Now we want to derive expressions for the new independent standard-normal random variables \(\tilde{U}_{1,n}\) and \(\tilde{U}_{2,n}\). Start by looking at \(\Delta\tilde{W}_n\):

\[\begin{split}\begin{align} \Delta\tilde{W}_n&=\Delta W_n+\Delta W_{n+1} \\ &=(U_{1,n}+U_{1,n+1})\sqrt{\Delta} \\ &=\frac{U_{1,n}+U_{1,n+1}}{\sqrt{2}}\sqrt{\tilde{\Delta}}\,. \end{align}\end{split}\]

This tells us

\[\begin{split}\begin{align} \tilde{U}_{1,n}&=\frac{U_{1,n}+U_{1,n+1}}{\sqrt{2}}\,. \end{align}\end{split}\]

It is easy to verify this is a standard-normal random variable.

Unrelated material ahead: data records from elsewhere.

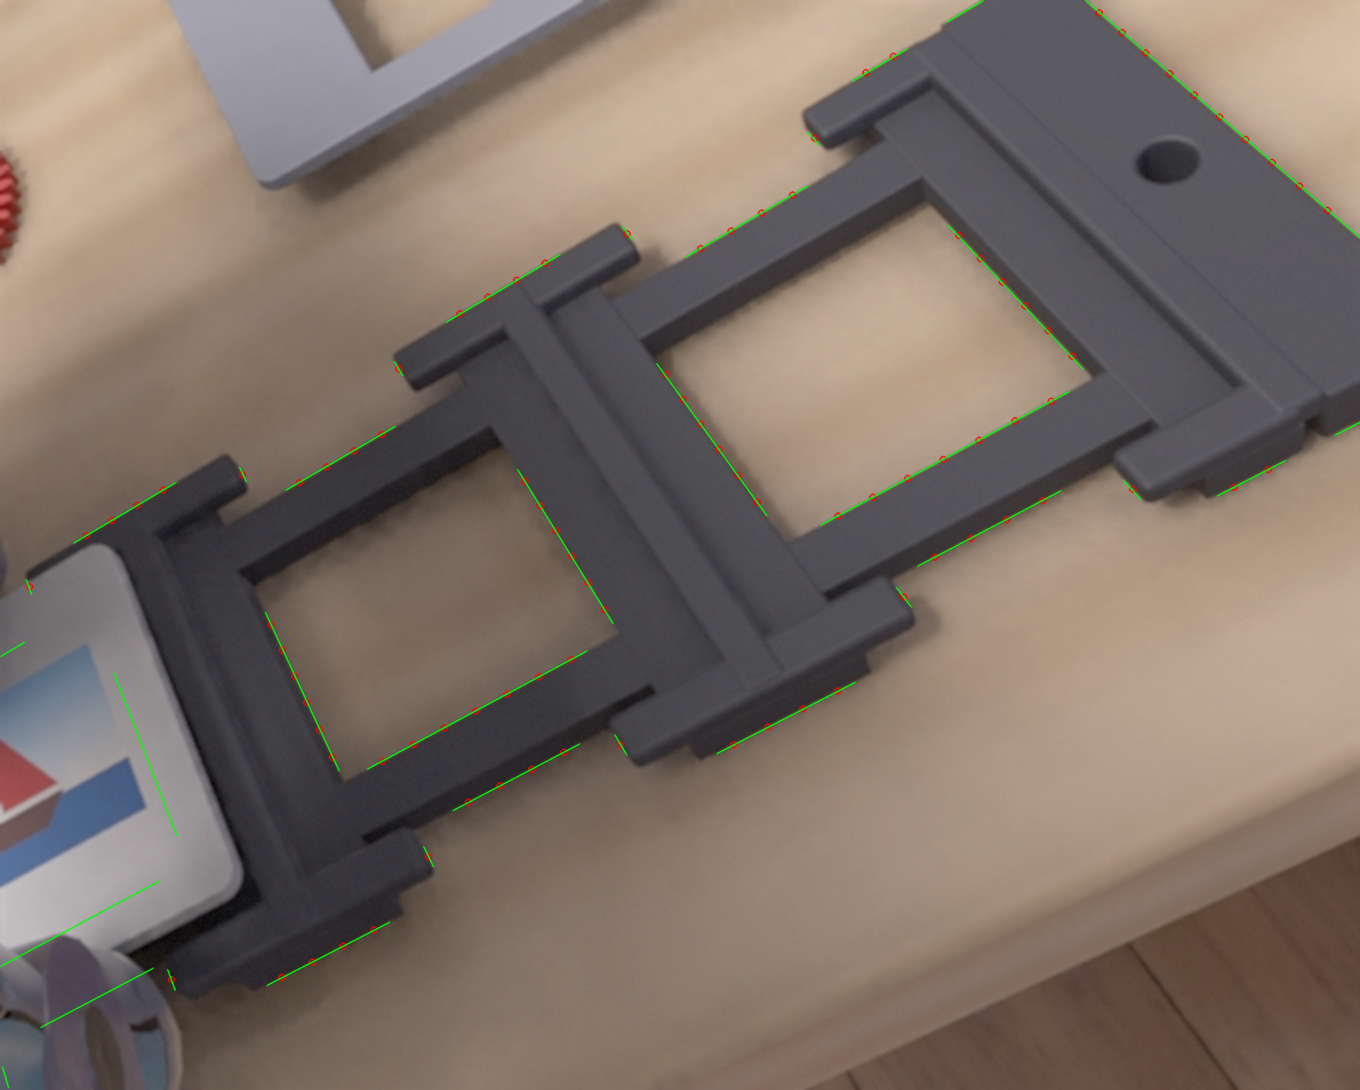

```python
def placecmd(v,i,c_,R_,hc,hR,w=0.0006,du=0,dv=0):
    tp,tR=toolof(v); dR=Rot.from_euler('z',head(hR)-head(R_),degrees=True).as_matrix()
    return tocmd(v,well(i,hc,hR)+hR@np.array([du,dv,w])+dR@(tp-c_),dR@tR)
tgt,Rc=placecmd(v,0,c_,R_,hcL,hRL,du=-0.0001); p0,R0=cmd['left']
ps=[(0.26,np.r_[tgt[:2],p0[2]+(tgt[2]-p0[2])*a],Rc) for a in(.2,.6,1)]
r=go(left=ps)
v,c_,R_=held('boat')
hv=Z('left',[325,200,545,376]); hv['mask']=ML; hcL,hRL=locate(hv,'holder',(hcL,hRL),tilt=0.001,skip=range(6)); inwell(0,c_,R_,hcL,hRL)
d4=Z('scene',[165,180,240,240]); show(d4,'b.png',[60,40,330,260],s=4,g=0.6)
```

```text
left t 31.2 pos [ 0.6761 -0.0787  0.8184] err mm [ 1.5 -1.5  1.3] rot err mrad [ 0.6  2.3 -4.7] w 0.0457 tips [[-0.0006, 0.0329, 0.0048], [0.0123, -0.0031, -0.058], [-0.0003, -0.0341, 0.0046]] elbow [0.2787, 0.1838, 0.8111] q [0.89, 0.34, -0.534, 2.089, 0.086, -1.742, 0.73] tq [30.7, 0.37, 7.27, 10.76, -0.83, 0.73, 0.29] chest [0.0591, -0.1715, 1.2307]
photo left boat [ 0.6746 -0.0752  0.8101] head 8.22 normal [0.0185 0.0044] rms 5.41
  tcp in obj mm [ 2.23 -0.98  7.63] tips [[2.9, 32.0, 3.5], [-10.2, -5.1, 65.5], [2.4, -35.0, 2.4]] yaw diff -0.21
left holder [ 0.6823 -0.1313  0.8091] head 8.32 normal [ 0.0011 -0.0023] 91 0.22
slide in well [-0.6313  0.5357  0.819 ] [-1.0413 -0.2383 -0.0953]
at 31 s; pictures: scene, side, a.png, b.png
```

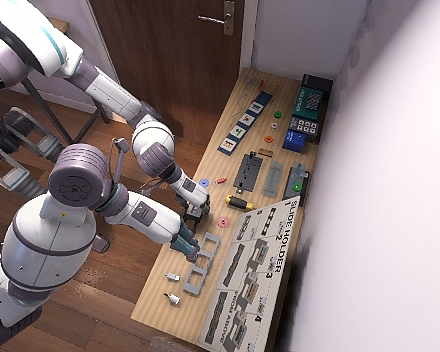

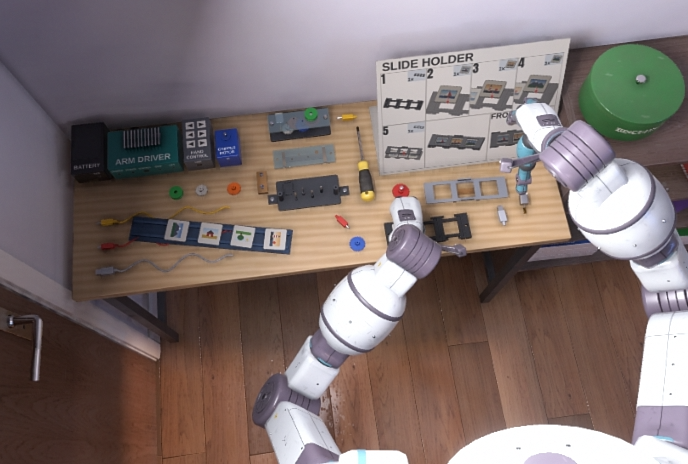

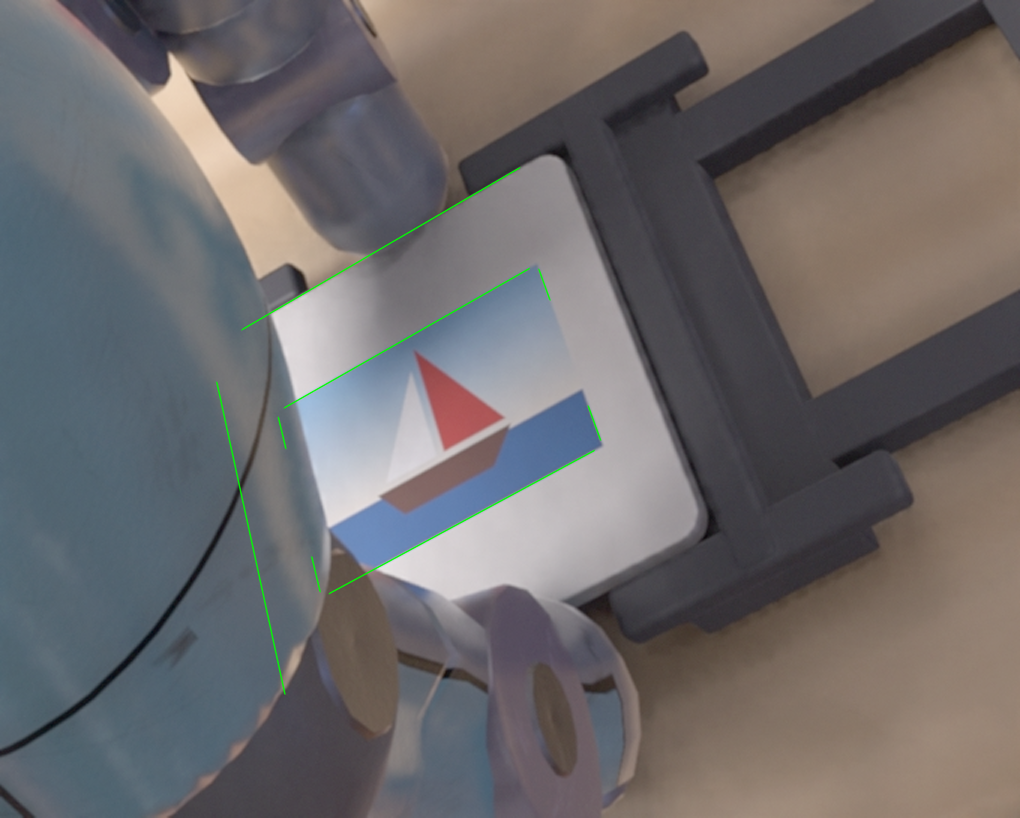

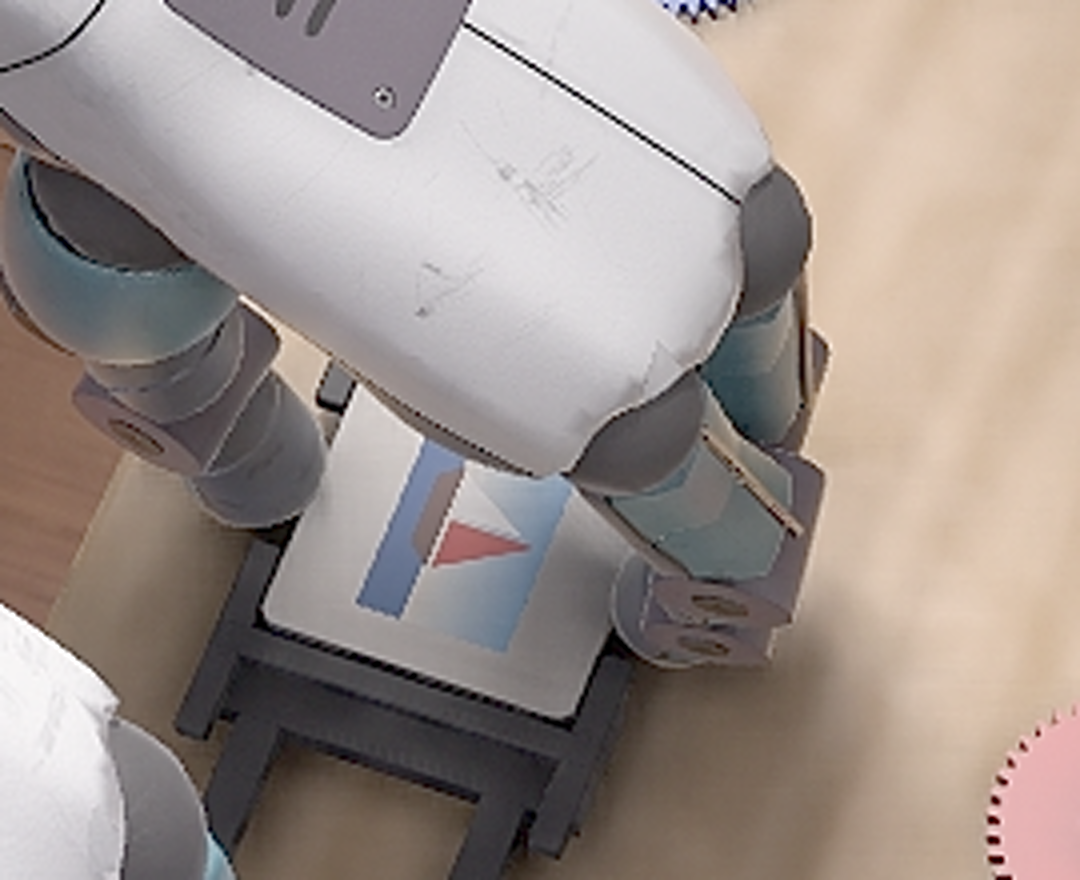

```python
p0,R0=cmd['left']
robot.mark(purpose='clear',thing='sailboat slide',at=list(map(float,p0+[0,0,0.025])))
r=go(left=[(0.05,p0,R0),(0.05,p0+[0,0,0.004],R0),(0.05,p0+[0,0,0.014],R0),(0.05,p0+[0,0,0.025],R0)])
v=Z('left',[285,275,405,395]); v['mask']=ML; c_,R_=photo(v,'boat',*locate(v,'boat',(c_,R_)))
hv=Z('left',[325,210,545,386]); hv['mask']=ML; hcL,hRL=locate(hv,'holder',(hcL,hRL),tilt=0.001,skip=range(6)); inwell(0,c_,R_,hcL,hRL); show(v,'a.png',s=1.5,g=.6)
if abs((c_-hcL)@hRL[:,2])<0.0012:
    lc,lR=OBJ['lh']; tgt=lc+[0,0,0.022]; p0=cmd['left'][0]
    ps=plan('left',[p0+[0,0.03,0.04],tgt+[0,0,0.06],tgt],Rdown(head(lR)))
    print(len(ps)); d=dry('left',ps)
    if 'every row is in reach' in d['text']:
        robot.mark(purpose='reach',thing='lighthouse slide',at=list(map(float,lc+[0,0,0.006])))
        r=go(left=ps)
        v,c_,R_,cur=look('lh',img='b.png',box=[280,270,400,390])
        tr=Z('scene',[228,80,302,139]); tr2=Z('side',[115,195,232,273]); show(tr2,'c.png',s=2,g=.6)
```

Now look at \(\Delta\tilde{Z}_n\):

\[\begin{split}\begin{align} \Delta\tilde{Z}_n&=\Delta Z_n+\Delta\Delta W_n+\Delta Z_{n+1} \\ &=\frac{1}{2}\Delta^{3/2}\left(U_{1,n}+\frac{1}{\sqrt{3}}U_{2,n}\right) +\Delta U_{1,n}\sqrt{\Delta} +\frac{1}{2}\Delta^{3/2}\left(U_{1,n+1}+\frac{1}{\sqrt{3}}U_{2,n+1}\right) \\ &=\frac{1}{2}\Delta^{3/2}\left(3U_{1,n}+U_{1,n+1}+\frac{1}{\sqrt{3}}\left( U_{2,n}+U_{2,n+1}\right)\right) \\ &=\frac{1}{2}\tilde{\Delta}^{3/2}\frac{1}{2\sqrt{2}}\left( 2(U_{1,n}+U_{1,n+1})+U_{1,n}-U_{1,n+1} +\frac{1}{\sqrt{3}}(U_{2,n}+U_{2,n+1})\right) \\ &=\frac{1}{2}\tilde{\Delta}^{3/2}\left(\frac{U_{1,n}+U_{1,n+1}}{\sqrt{2}} +\frac{1}{\sqrt{3}}\left(\frac{\sqrt{3}}{2}\frac{U_{1,n}-U_{1,n+1}}{\sqrt{2}} +\frac{1}{2}\frac{U_{2,n}+U_{2,n+1}}{\sqrt{2}}\right)\right)\,. \end{align}\end{split}\]

This tells us

\[\begin{split}\begin{align} \tilde{U}_{2,n}&=\frac{\sqrt{3}}{2}\frac{U_{1,n}-U_{1,n+1}}{\sqrt{2}} +\frac{1}{2}\frac{U_{2,n}+U_{2,n+1}}{\sqrt{2}}\,. \end{align}\end{split}\]

Again, it is relatively straightforward to verify that this is another standard-normal random variable and independent of \(\tilde{U}_{1,n}\).